Table 5. Hypotheses validation
Fig. 2.
figure 2

Model results

6 Conclusion

This study identified factors that influence the adoption of mobile applications that help induce healthy eating habits. In addition, the study determined the effect of these factors on the adoption of these applications. The study concluded that performance expectancy and social influence have a positive and significant effect on the behavioural intention to adopt mobile applications that help induce healthy eating habits while effort expectancy does not exert a significant influence on behavioural intention. In addition, facilitating conditions do not have a significant effect on use behaviour of these applications. Behavioural intention on the other hand, has a significant and positive influence on use behaviour.

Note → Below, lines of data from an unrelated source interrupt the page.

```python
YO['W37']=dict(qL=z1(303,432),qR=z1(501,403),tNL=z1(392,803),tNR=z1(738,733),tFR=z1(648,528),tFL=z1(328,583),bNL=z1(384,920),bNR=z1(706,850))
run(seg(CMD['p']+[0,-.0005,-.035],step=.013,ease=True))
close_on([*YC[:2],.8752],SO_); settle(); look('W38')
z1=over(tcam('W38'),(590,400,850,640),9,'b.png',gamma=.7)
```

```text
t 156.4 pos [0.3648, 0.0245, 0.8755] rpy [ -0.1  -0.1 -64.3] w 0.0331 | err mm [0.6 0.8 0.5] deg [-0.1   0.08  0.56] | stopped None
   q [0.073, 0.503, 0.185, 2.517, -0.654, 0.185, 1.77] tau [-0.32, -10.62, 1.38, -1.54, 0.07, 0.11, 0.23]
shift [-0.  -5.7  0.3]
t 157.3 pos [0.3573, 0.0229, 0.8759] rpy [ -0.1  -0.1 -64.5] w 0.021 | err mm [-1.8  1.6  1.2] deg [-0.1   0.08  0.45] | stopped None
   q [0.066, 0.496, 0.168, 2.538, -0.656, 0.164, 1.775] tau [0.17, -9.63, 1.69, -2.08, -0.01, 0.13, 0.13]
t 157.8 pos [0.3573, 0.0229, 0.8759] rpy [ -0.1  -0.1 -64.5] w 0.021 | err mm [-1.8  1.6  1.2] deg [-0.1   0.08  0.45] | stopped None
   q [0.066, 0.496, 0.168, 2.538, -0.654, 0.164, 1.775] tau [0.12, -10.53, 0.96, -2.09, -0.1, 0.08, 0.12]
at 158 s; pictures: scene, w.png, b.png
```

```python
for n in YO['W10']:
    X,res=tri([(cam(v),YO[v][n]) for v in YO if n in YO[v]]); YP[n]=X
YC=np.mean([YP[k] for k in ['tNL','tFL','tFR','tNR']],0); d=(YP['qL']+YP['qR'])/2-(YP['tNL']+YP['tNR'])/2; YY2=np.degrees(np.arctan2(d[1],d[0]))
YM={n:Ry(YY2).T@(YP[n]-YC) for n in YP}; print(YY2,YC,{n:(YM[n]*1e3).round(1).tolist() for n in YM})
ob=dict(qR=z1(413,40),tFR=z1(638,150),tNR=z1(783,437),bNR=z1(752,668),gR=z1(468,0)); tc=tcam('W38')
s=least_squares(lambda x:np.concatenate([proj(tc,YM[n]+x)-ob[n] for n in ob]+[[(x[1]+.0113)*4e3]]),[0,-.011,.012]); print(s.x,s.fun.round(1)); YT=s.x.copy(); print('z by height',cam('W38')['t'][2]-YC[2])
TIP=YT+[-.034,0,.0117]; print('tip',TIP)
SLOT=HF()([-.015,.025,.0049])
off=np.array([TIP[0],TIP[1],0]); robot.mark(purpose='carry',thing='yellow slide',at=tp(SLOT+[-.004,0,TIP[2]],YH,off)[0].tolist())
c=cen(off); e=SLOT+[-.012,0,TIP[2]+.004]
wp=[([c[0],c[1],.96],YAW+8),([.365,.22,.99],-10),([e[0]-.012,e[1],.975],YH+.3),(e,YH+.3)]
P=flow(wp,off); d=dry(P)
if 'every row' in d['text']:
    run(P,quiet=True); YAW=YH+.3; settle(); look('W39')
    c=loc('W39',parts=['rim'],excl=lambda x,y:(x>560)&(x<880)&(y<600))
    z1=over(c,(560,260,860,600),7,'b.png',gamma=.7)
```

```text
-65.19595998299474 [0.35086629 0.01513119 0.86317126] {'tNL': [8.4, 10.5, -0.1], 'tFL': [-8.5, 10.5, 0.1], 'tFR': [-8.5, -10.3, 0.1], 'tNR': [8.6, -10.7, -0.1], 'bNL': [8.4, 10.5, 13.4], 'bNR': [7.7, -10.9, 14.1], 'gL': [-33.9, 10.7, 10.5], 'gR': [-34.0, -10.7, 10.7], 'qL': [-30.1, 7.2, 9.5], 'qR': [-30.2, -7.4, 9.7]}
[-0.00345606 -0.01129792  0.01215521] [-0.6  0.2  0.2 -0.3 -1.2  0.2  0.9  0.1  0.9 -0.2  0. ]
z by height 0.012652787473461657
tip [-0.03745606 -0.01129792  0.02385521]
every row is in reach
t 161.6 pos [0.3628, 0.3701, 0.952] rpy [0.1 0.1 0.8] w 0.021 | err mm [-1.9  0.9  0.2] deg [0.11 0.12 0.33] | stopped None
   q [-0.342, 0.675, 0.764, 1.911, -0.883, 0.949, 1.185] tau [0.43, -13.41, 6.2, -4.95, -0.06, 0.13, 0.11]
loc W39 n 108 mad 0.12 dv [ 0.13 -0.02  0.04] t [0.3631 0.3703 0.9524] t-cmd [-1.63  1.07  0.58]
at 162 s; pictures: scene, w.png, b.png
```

Hence, the study advocates that interventions geared towards encouraging the use of mobile applications to induce healthy eating habits should focus on the performance expectancy and social influence factors as this study determined that they exert a significant effect on the behavioural intention to adopt these mobile applications. However, these findings cannot be generalised due to the small sample size. Additionally, we did not test the moderating variables of the UTAUT model. Future research should investigate the adoption of mobile applications that help induce healthy eating habits using a much more representative sample. Moreover, it is suggested that an extended study should be carried out to identify the effect of the moderating variables of the UTAUT framework on the adoption of mobile applications that help induce healthy eating habits.